Mart straightened soberly. “It just so happens, Sam, that I have also done a little checking on you. I discover that the Samar Toy Plant is probably the best equipped and most modern plant of its kind in the country for producing toys of the complexity of my little rocket. It is also financially sound and respected in the industry. I’m sorry that people aren’t buying rocket-firing jet fighters this season, but it seems to me that a little expansion could convert the Samar plant to production of Nagle Rockets with profit to both of us. In short, the patents on the rockets are available for licensing to interested parties. And the contracts you have in your hand are for sale.”

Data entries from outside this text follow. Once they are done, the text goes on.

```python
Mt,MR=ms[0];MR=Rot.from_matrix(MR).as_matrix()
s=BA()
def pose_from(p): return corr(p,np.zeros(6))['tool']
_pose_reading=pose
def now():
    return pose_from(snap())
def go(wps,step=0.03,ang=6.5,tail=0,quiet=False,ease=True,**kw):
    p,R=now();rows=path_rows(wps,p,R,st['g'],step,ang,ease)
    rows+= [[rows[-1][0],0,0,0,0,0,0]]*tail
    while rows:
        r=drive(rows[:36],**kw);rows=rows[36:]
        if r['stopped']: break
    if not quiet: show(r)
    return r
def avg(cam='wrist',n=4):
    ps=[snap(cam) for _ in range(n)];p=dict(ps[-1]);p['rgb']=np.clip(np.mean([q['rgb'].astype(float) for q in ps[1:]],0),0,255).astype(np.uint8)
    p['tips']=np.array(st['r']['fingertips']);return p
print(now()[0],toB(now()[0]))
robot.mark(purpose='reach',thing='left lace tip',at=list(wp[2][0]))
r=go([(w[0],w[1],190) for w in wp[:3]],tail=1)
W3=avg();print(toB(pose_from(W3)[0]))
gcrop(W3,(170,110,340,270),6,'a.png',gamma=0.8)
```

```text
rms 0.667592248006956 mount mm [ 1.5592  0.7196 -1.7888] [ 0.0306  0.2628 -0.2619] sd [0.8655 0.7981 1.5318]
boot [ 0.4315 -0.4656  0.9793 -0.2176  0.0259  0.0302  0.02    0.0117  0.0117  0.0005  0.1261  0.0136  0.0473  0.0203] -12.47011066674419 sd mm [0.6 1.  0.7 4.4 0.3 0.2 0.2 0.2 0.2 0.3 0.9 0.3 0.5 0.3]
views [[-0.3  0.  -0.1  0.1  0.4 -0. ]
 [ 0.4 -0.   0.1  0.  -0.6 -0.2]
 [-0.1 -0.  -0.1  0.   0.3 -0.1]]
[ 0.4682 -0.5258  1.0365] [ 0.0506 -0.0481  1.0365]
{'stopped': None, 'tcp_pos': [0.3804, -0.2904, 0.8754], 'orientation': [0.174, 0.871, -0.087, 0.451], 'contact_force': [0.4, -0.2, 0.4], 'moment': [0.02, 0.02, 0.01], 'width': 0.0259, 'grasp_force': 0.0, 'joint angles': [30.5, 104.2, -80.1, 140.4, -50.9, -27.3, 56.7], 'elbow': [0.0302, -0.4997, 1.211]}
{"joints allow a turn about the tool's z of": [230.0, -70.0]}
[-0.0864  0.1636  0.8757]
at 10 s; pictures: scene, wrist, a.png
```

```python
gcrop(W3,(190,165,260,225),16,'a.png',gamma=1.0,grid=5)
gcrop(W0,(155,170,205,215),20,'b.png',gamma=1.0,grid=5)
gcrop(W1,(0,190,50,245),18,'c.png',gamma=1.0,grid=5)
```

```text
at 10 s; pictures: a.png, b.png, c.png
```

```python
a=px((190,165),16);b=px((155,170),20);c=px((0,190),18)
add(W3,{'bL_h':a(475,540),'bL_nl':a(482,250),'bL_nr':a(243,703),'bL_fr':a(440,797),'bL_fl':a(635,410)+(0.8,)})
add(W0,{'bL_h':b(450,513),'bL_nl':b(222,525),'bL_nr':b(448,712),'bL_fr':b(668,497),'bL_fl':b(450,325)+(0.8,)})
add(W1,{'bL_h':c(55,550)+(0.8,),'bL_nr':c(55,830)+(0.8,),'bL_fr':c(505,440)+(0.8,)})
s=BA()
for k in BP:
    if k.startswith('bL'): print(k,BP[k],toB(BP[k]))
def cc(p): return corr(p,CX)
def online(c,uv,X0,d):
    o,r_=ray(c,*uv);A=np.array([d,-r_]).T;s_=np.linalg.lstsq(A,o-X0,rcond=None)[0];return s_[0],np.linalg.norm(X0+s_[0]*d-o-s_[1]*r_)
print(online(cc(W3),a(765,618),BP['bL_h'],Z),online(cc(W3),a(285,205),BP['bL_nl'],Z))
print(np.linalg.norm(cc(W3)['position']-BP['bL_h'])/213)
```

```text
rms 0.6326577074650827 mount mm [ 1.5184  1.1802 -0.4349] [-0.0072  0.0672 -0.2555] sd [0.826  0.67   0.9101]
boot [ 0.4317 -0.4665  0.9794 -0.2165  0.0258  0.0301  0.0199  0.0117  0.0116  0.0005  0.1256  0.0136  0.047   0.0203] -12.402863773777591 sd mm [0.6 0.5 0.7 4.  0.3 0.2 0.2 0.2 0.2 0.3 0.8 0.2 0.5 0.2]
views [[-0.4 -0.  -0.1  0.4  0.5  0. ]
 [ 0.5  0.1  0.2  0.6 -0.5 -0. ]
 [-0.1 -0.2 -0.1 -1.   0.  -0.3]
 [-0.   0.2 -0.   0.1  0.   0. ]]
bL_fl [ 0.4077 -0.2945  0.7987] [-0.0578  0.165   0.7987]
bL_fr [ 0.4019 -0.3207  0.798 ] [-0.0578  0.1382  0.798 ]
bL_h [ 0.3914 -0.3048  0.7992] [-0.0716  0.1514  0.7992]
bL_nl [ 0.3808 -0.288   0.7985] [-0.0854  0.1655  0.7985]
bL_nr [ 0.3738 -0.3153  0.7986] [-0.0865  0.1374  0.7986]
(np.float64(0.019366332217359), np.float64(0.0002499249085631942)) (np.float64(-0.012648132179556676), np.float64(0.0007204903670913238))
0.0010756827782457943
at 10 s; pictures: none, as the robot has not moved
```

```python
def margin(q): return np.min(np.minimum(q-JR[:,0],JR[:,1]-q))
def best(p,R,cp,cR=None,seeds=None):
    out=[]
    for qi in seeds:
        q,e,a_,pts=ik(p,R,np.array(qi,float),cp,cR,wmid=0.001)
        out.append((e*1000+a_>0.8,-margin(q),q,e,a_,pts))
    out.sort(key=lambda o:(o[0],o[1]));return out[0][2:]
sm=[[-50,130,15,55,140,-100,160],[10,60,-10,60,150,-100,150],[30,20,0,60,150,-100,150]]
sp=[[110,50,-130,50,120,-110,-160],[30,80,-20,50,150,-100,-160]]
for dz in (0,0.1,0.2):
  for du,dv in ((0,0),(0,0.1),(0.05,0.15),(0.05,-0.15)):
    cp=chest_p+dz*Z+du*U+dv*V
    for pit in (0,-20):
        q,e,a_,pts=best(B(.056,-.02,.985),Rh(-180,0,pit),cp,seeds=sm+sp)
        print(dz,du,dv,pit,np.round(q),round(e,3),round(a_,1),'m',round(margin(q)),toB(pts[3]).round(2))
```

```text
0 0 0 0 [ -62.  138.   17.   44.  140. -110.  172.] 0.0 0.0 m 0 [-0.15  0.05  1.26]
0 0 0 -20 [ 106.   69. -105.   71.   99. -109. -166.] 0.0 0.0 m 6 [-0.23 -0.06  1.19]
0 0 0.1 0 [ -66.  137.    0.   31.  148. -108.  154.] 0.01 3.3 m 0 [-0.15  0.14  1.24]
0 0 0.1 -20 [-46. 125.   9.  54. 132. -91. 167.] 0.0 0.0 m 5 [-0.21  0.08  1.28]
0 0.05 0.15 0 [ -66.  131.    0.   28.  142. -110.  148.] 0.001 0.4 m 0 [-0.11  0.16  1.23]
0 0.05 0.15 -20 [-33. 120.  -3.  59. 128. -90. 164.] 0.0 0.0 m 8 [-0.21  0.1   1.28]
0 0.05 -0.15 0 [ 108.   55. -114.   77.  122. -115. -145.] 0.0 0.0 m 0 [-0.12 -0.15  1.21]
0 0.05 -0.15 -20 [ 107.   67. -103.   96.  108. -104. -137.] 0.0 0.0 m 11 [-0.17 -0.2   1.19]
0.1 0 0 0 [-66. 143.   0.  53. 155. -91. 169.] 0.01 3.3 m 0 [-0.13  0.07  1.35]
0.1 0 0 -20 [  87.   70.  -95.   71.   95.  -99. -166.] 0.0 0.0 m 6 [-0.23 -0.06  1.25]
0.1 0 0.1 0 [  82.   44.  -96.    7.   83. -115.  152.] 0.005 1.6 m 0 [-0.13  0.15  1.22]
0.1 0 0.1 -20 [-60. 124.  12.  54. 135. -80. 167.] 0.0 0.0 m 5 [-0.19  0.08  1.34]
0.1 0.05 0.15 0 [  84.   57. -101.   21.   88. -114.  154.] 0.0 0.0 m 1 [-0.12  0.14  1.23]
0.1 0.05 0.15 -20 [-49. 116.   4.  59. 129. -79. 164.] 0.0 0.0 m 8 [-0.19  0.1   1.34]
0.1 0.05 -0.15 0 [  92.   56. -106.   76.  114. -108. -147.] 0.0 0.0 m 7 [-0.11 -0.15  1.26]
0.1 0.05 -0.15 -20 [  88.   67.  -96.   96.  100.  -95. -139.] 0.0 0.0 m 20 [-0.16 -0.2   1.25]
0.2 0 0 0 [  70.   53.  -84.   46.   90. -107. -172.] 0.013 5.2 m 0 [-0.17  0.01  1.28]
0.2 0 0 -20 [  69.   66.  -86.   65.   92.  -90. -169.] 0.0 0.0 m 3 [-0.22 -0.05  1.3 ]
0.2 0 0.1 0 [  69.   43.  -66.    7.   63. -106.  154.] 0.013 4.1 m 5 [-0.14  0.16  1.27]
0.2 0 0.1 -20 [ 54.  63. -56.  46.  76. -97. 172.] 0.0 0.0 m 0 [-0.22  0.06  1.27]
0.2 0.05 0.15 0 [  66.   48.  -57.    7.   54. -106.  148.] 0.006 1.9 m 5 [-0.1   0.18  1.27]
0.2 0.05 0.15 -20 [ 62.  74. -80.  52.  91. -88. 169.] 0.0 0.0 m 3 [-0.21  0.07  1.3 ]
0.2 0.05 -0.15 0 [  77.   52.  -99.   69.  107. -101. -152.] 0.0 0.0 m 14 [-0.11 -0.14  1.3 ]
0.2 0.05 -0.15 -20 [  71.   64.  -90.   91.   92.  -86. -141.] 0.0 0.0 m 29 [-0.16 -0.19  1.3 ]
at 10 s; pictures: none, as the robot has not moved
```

“I’m an interested party, Doc,” said Sam. “I don’t mind telling you that we counted on making it this year. We thought we had the merchandise that would do it. And we would have, if it hadn’t been for you. No hard feelings, you understand, that’s all part of the racket. How about a cup of coffee while we see if we can make a deal?”

Mart nodded. “Let me finish here. I think we can come to an agreement — but you should know, right from the start, that there is likely to be a rather large amount of contention stirred up by the appearance of the Nagle Rocket. It probably won’t take very long, either.”